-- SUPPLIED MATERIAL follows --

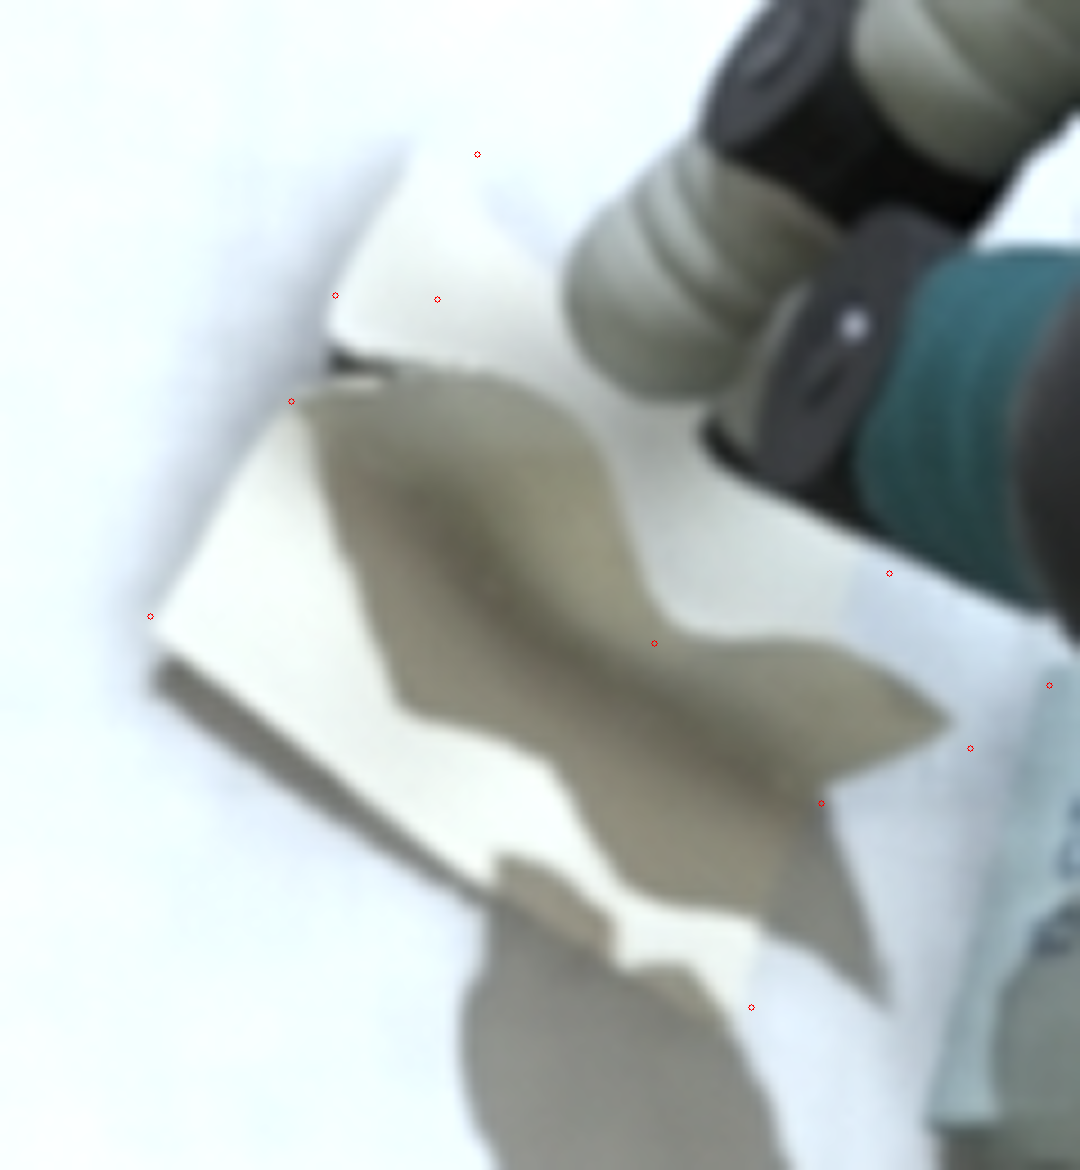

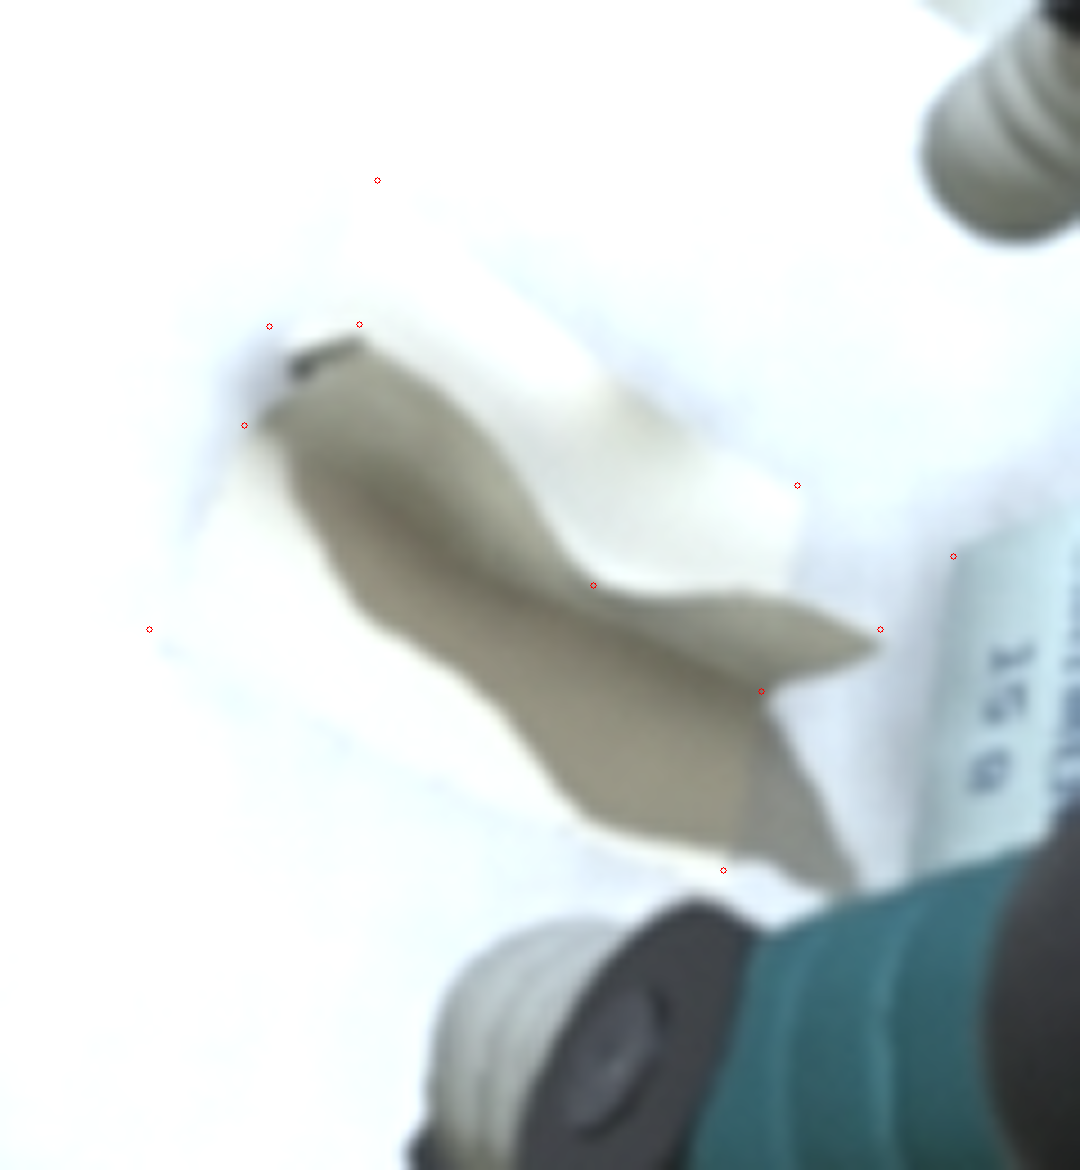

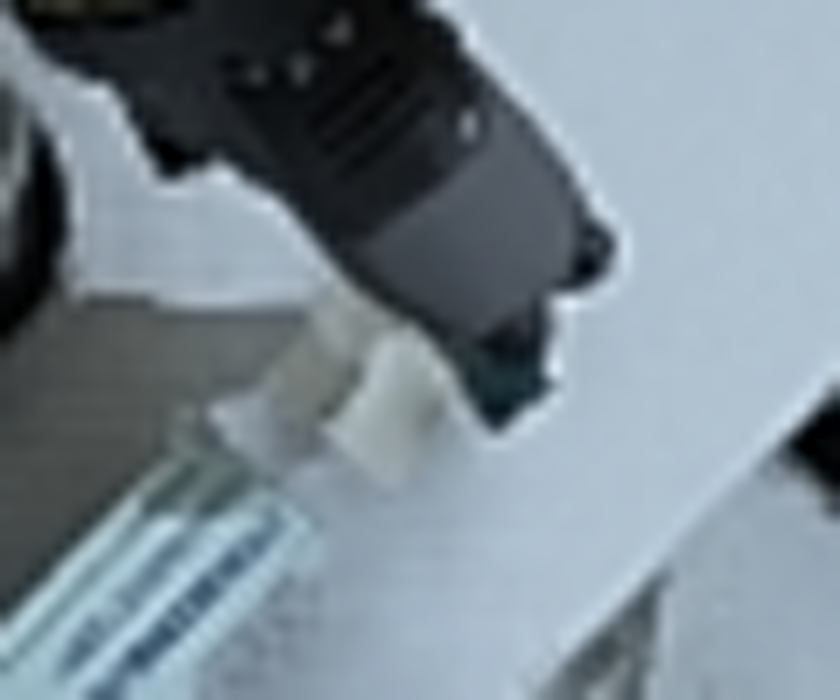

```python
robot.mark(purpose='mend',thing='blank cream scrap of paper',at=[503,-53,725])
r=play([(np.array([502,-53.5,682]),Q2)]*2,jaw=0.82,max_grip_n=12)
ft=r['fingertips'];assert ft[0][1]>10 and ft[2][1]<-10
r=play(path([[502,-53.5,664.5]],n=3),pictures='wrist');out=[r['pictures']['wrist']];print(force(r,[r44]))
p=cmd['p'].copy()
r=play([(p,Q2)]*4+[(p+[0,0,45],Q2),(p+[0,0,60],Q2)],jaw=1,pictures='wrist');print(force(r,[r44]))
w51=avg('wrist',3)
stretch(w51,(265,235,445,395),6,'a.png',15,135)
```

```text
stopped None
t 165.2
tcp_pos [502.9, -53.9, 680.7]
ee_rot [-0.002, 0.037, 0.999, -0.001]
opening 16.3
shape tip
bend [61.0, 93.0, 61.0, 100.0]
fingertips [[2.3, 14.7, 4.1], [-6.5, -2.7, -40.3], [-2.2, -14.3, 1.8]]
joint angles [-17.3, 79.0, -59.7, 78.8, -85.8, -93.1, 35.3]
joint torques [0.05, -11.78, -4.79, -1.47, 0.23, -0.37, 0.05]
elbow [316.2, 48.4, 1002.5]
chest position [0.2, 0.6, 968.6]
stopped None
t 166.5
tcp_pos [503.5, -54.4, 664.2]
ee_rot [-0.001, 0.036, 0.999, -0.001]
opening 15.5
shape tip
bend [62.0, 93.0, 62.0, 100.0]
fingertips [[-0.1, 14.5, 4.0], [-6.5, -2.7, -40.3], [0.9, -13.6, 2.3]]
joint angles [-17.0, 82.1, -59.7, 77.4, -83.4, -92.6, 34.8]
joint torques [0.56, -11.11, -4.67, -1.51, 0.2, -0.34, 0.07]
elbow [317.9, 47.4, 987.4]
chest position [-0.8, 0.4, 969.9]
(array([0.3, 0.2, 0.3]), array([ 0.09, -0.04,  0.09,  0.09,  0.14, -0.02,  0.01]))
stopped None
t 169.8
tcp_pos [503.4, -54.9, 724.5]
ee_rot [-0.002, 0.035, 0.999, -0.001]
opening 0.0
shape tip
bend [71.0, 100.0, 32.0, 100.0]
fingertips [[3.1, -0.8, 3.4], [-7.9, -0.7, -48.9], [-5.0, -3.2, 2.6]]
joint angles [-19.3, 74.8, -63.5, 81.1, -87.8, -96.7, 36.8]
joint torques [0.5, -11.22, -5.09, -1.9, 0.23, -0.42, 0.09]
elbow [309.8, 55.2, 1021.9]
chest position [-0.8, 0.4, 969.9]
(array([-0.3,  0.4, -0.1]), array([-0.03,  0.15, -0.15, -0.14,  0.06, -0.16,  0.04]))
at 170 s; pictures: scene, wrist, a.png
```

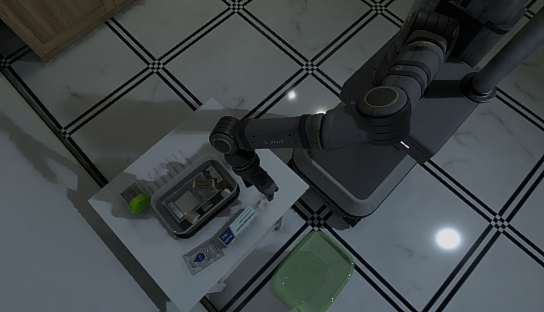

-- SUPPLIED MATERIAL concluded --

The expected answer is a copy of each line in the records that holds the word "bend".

bend [61.0, 93.0, 61.0, 100.0]
bend [62.0, 93.0, 62.0, 100.0]
bend [71.0, 100.0, 32.0, 100.0]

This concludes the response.